Consensus

"Consensus" is an ambiguous and problematic word which can mean several different things, both in Bitcoin and elsewhere. It is often used to hand-wave decision issues as, "well, everyone will basically agree."

In Bitcoin, the word "consensus" is unfortunately used in several very different ways. Really, all of these usages should be replaced by distinct, different words, and the word consensus should never be used.

Consensus rules

The consensus rules are the specific set of rules that all Bitcoin full nodes will unfailingly enforce when considering the validity of a block and its transactions. For example, the Bitcoin consensus rules require that blocks only create a certain number of bitcoins. If a block creates more bitcoins than is allowed, all full nodes will reject this block, even if every other node and miner in the world accepts it. Adding new consensus rules can generally be done as a softfork, while removing any consensus rule requires a hardfork. Rules regarding the behavior of the mere network protocol are not consensus rules, even if a change to the network protocol behavior breaks backward-compatibility. The consensus rules are only concerned with the validity of blocks and transactions.

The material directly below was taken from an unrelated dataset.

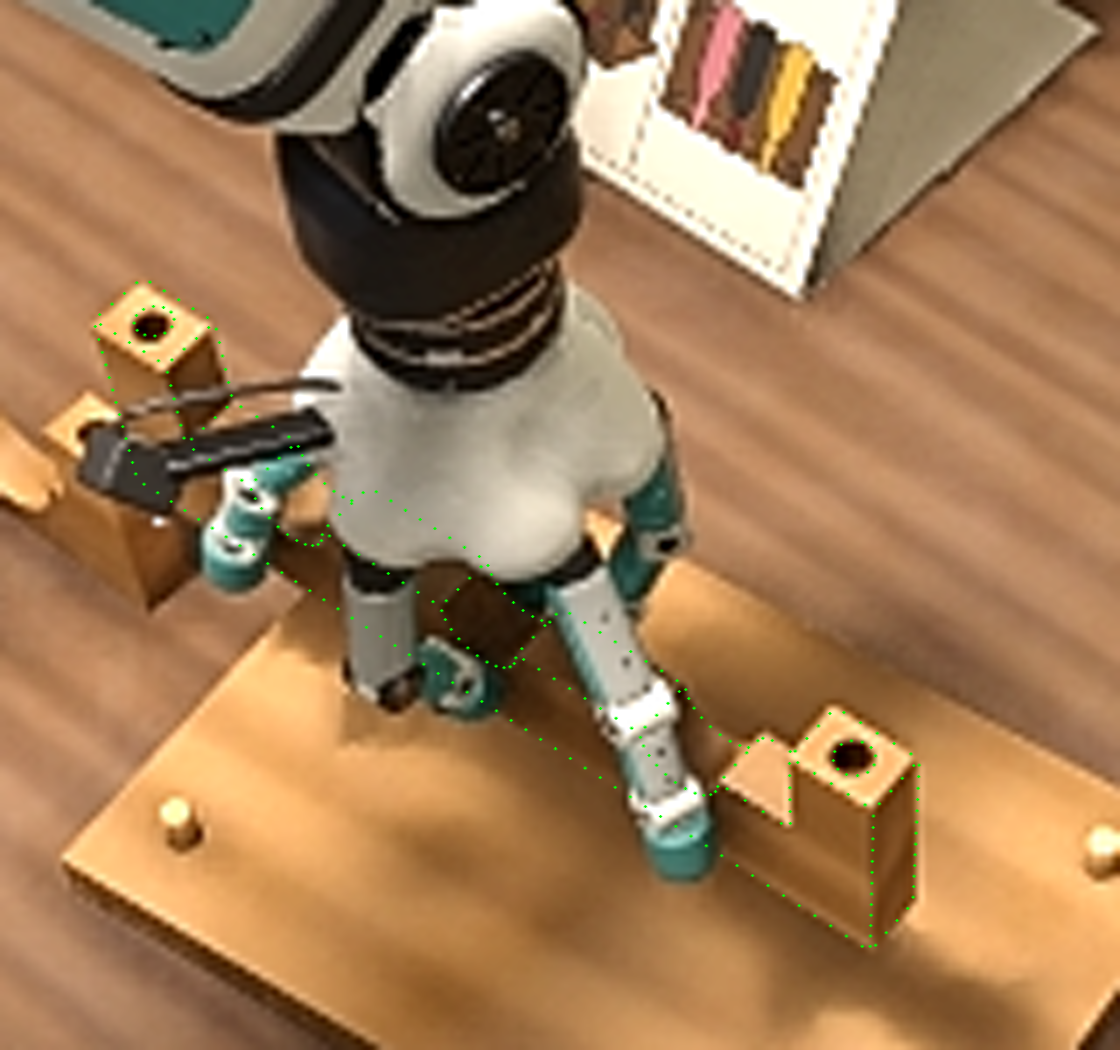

These rules are called consensus rules because Bitcoin requires that all participants in the Bitcoin economy have consensus (with the meaning of the next definition) as to the consensus rules. If the economy disagrees about the consensus rules, then the currency and economy splits into two or more totally-independent pieces.

Unlike the other two definitions, this is a very concrete concept.

For clarity, these rules should be called hard rules or the rules of Bitcoin instead of consensus rules.

Near-unanimity

"Consensus" can mean something like "no significant objection among the set of people who 'matter'". In Bitcoin, this is the standard required to roll out a hardfork: there should be no significant section of the Bitcoin economy that will actively oppose the hardfork.

For clarity, this level of agreement should be called non-contentious or near-unanimous.

General agreement

Consensus can mean something like "a strong majority when the participants are weighted for expertise and/or strength of argument." As an example, if four experts strongly agree to something and provide strong arguments for it, but five laymen merely state that they oppose the proposal, then the proposal would in most cases be said to have consensus. However, if four experts present strong arguments for a proposal, and three experts present equally strong arguments against it, then it would probably not be said to have consensus. This is commonly the way that technical decisions are made in open source projects, including many Bitcoin open source projects.

For clarity, this level of agreement should be called general agreement.